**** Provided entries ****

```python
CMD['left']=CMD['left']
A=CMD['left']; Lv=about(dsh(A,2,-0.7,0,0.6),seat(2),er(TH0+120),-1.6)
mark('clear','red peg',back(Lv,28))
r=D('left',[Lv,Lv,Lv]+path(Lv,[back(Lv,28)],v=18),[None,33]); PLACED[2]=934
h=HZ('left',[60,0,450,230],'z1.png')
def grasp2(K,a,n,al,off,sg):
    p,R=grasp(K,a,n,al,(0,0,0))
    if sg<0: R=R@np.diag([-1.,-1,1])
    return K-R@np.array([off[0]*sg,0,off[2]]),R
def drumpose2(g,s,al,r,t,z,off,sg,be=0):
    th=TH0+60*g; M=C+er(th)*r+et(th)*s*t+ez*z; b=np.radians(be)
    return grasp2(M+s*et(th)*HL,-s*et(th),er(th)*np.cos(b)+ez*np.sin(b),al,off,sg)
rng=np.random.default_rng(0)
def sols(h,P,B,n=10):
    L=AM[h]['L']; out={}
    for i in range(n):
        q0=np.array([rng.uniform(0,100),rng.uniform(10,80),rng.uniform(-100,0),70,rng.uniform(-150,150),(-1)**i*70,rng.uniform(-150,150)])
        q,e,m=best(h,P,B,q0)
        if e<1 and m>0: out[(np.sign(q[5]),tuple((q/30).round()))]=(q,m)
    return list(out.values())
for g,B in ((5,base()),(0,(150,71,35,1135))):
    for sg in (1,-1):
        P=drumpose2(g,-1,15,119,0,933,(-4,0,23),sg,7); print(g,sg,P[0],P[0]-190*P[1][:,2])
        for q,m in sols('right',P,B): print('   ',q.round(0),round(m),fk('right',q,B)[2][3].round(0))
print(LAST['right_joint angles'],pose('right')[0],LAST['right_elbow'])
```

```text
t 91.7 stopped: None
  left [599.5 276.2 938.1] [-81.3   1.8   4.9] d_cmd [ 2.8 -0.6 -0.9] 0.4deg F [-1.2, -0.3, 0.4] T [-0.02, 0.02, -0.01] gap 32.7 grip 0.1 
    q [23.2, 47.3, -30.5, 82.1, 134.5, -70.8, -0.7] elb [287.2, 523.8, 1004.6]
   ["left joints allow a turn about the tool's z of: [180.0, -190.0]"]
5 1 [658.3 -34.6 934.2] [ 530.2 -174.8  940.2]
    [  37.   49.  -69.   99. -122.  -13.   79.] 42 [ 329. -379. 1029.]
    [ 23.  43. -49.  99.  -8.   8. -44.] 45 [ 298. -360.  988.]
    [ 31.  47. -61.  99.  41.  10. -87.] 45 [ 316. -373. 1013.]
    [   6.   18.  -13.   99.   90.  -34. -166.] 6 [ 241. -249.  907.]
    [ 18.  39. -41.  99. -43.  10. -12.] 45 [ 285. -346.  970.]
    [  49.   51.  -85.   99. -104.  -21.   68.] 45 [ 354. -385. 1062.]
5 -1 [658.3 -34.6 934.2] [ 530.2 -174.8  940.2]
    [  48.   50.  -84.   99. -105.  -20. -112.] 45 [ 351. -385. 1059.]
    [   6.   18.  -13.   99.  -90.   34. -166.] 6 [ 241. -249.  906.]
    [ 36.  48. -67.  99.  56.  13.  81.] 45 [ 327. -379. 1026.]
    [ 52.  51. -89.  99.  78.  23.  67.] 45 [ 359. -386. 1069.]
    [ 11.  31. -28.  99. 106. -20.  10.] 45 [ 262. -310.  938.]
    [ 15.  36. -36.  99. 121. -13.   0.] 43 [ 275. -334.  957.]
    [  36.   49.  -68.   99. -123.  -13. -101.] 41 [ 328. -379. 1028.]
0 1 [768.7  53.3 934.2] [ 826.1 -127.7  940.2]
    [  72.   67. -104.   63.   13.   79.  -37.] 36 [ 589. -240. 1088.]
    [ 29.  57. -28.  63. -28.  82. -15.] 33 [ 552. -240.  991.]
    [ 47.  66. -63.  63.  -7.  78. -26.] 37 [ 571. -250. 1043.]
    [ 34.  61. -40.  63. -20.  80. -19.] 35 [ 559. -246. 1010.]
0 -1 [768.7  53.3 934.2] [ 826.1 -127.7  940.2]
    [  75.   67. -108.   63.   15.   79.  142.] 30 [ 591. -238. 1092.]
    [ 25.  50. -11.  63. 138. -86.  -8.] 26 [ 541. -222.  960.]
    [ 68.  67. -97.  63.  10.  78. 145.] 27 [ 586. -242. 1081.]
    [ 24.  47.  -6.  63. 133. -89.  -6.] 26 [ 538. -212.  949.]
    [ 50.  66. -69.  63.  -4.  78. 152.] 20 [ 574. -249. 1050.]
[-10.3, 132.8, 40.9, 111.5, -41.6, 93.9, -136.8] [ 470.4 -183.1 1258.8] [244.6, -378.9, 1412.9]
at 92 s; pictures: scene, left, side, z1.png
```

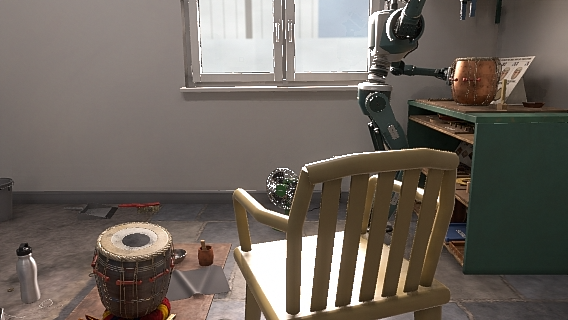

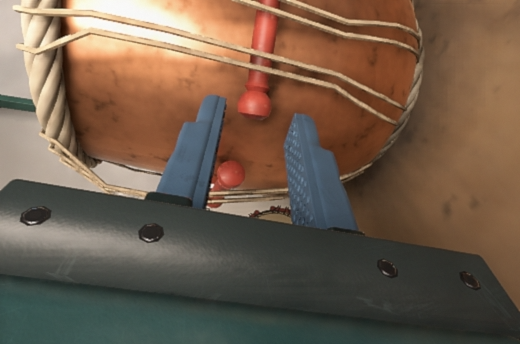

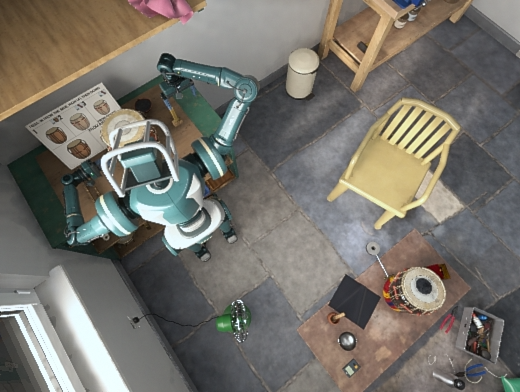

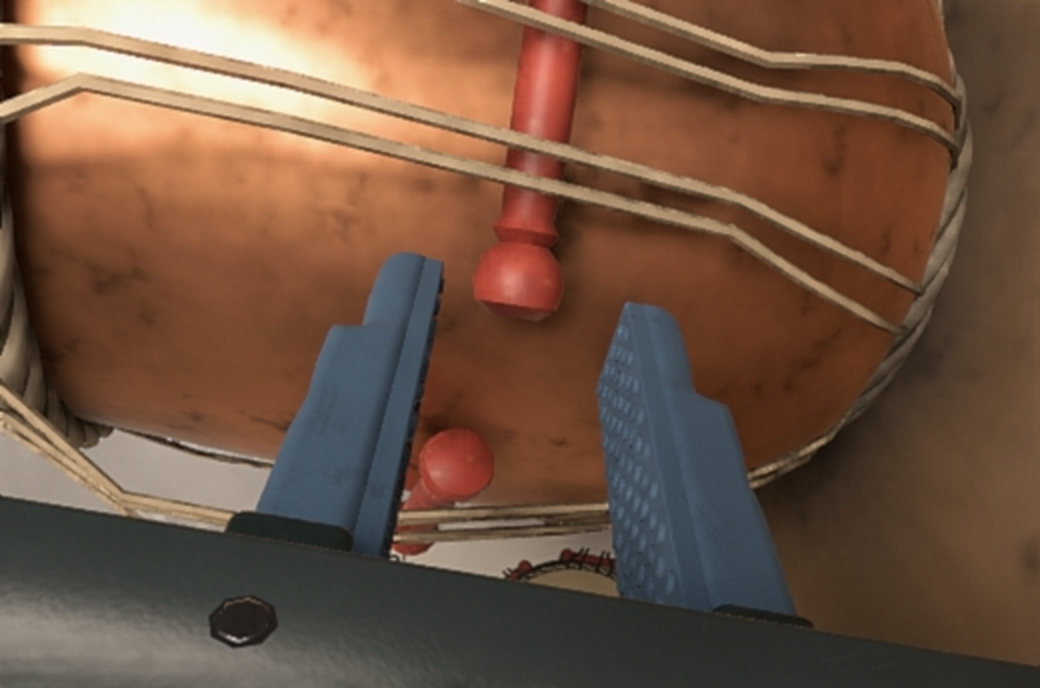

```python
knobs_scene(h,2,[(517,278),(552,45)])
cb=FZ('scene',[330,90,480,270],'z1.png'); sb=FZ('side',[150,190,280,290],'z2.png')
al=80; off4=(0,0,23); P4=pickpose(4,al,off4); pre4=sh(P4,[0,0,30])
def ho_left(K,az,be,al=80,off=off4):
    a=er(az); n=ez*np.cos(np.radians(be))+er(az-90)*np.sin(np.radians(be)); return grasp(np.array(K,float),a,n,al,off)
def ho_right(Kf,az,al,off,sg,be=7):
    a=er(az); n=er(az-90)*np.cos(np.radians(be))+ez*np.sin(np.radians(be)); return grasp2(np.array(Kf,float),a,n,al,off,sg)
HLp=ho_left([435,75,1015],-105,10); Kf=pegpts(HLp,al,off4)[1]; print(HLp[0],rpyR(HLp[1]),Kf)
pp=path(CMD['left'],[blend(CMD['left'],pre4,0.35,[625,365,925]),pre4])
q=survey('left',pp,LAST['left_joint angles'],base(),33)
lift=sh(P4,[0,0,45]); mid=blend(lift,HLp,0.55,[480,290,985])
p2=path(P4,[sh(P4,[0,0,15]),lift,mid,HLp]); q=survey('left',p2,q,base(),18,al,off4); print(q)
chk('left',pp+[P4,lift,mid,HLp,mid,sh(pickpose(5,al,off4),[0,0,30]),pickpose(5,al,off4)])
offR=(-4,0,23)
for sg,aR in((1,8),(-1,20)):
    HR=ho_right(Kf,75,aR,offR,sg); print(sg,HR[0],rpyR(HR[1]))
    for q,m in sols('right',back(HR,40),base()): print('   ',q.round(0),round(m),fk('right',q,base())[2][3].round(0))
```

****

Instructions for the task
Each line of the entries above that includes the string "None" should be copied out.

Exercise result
r=D('left',[Lv,Lv,Lv]+path(Lv,[back(Lv,28)],v=18),[None,33]); PLACED[2]=934
t 91.7 stopped: None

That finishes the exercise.